During the last presidential election, Republicans put up against a popular president a candidate, Mitt Romney, who had a deep and admirable political and business history. Republicans were surprised when President Barack Obama, perhaps the most progressive political candidate since progressivism was showcased in a serious way in the 1912 national election, walked back into the Oval Office unruffled and unscathed.
The election was supposed to have pivoted on the economy – stupid. Instead, a majority of voters, overlooking economic indicators that almost certainly would have sunk the prospects of a lesser candidate, were persuaded to give Mr. Obama a second chance.
For Republicans, the “take-away” from the election ought to have been: Social issues trump economic issues – stupid.
During the last election, especially in Connecticut, Republicans had managed to keep a ten foot pole between themselves and social issues, while Democrats joyously embraced the notion of a paternalistic state. Mr. Obama had managed to cobble together a new coalition that gave him a significant margin in the election. He pulled others with him into office, especially within Connecticut and the New England states. Moderate Republicans – left of center on social issues – lost heavily to progressive Democrats disguised, for purposes of the election, as left of center traditional Democrats. After the election, the masks quickly came off.
No one should have been surprised at the magnitude of the losses for moderate Republicans in Connecticut and throughout the Northeast. The moderate Republican has been a species slated for extinction for a couple of decades. When Chris Shays lost his bid for the U.S. House in 2008, he was the last left of center House Republican in all of New England.
Barry Goldwater used to joke that if you lopped off California and New England, “You’ve got a pretty good country.” Connecticut, for all practical purposes now a one party state, has been effectively lopped off and added to the Democratic basket as an economic basket case. All the state’s Constitutional offices are held by Democrats; the Democrats have controlled the state Senate since 1996 and the state House since 1986; and with the ascendancy of Dannel Malloy to the governor’s office in 2011, the Democrats were able to breech the so called Republican gubernatorial “fire wall’ for the first time since Governor William O’Neill had occupied the office. The clean sweep has made it possible for Mr. Malloy effectively to marginalize Republicans in the General Assembly. Republican leaders in the legislature were not permitted to put their fingerprints on either of the two budgets cobbled together by Mr. Malloy, progressive Democrats in the General Assembly with knives in their brains and SEBAC, the coalition of Connecticut unions authorized to negotiate contracts with the state.
The media in Connecticut -- for ideological and business reasons warmly attached to the Democratic Party – only lately has begun to notice that the state is slipping beneath an economic receding tide. The news that Connecticut had come in dead last among the 50 states in economic growth, according to a Bureau of Economic Analysis report made public on the day following the close of the budget session, was greeted by the state’s astonished left of center media with a gasp of astonishment. Business reporter for the Hartford Courant Dan Haar wrote, “In 18 years of following economic reports daily, this is the most shocking piece of news I've seen, period. As a bombshell, it rivals the $2.2 billion loss posted in January 1989 by Bank of New England — heralding the region's worst recession since World War II.”

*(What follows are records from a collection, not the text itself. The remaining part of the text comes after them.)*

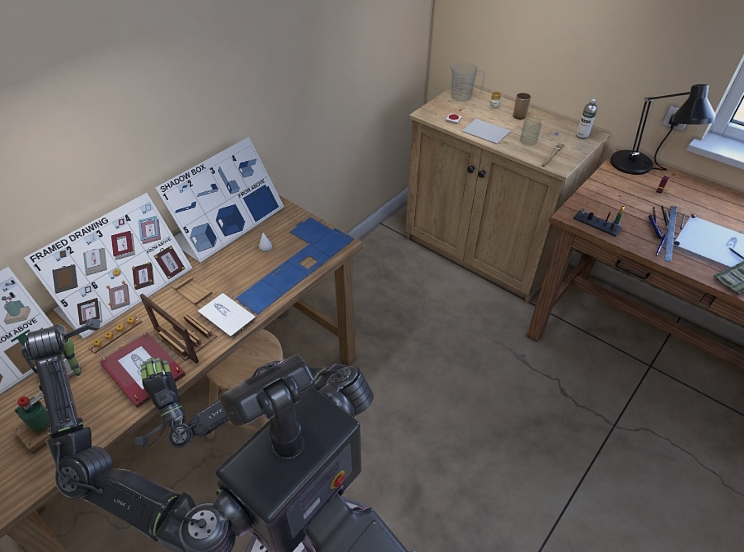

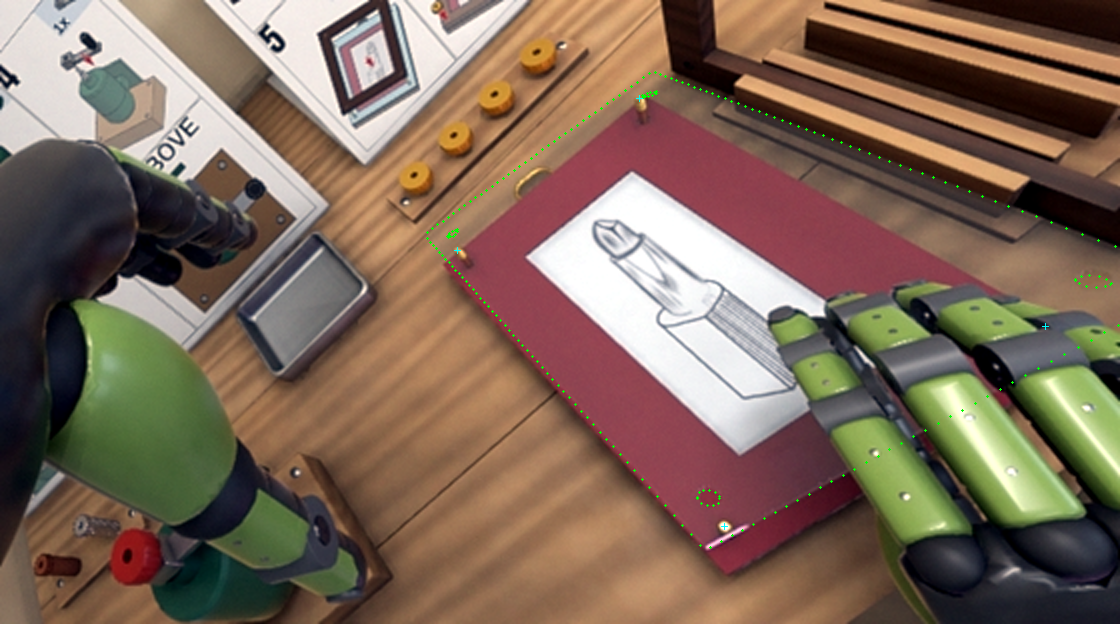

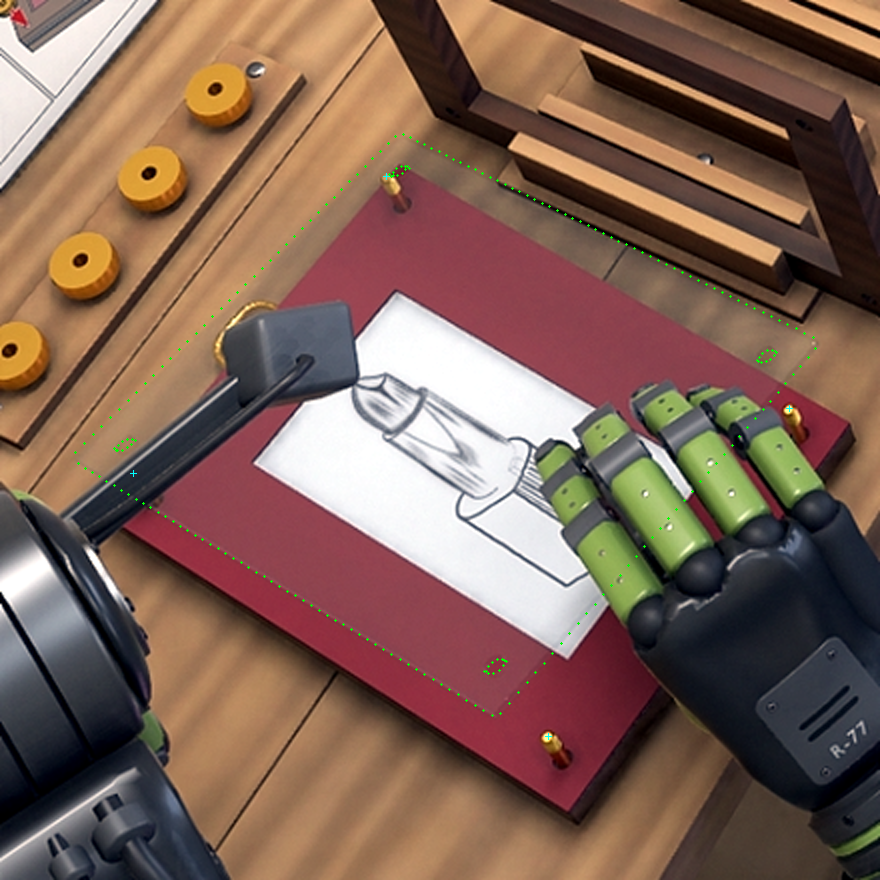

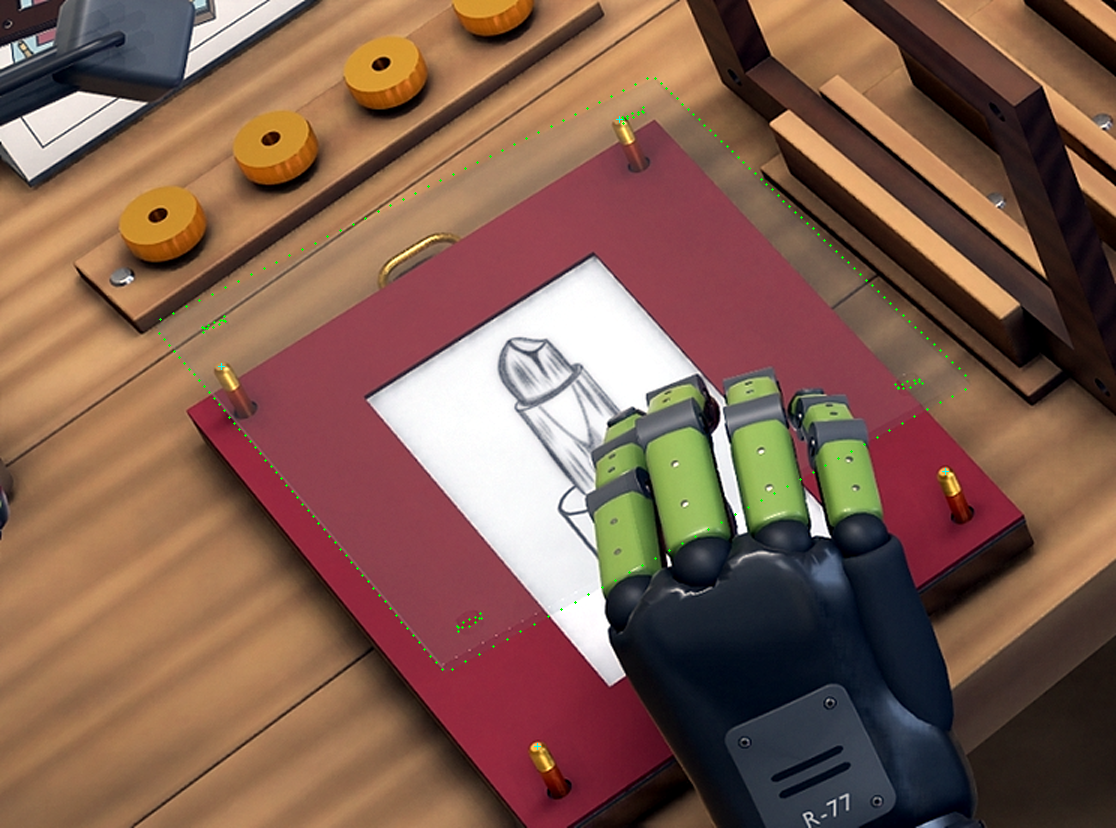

Considering the nearly universal left of center bias of the state’s media, Republicans – if they ever should successfully raise a barricade against improvident spending – will not find the media on the right side of the fortification. Connecticut’s media is uniformly convinced that hard times necessitates a strong central government to spur the economy by diverting tax dollars gathered from businesses already flagellated by burdensome regulations and high taxes to other promising companies the directing state regards as fruitful “investments.” The unitary state and high taxation invariably leads to a self-defeating crony capitalism in which taxpayers, rather than company investors, are forced to bear the burden of failure while one percenters enjoy infrequent successes.
Democrats this year have increased spending about 10 percent, when economic indicators show a flat-lining economy. They have imposed on the state the largest tax increase in its history. They have abolished the death penalty following a horrific multiple murder in Cheshire, which was followed by an even more horrific mass murder at Sandy Hook Elementary School. (The shooter in that instance committed suicide; but, had he survived, Connecticut would have been forced to incarcerate the 20 year-old Adam Lanza for life. The death penalty abolition was passed by a cowardly, election conscious General Assembly that left in place the punishment for 11 prisoners on death row in clear violation of a principle underlying all jurisprudence pithily stated in Latin: Nulla poena sine lege – “Where there is no law, there is no transgression.” Reporting on debates in the House of Commons, Samuel Johnson drew the proper corollary from the centuries old legal doctrine: “That where there is no law there is no transgression, is a maxim not only established by universal consent, but in itself evident and undeniable; and it is, Sir, surely no less certain that where there is no transgression, there can be no punishment.”)
Somewhere in this mush of progressivism an effective Republican counter campaign awaits birth. Whether Connecticut Republicans can tease from it a message that will spark a cleansing rebellion in Connecticut’s cities and towns depends ultimately upon the indispensable three M’s of any successful campaign: message, money and media.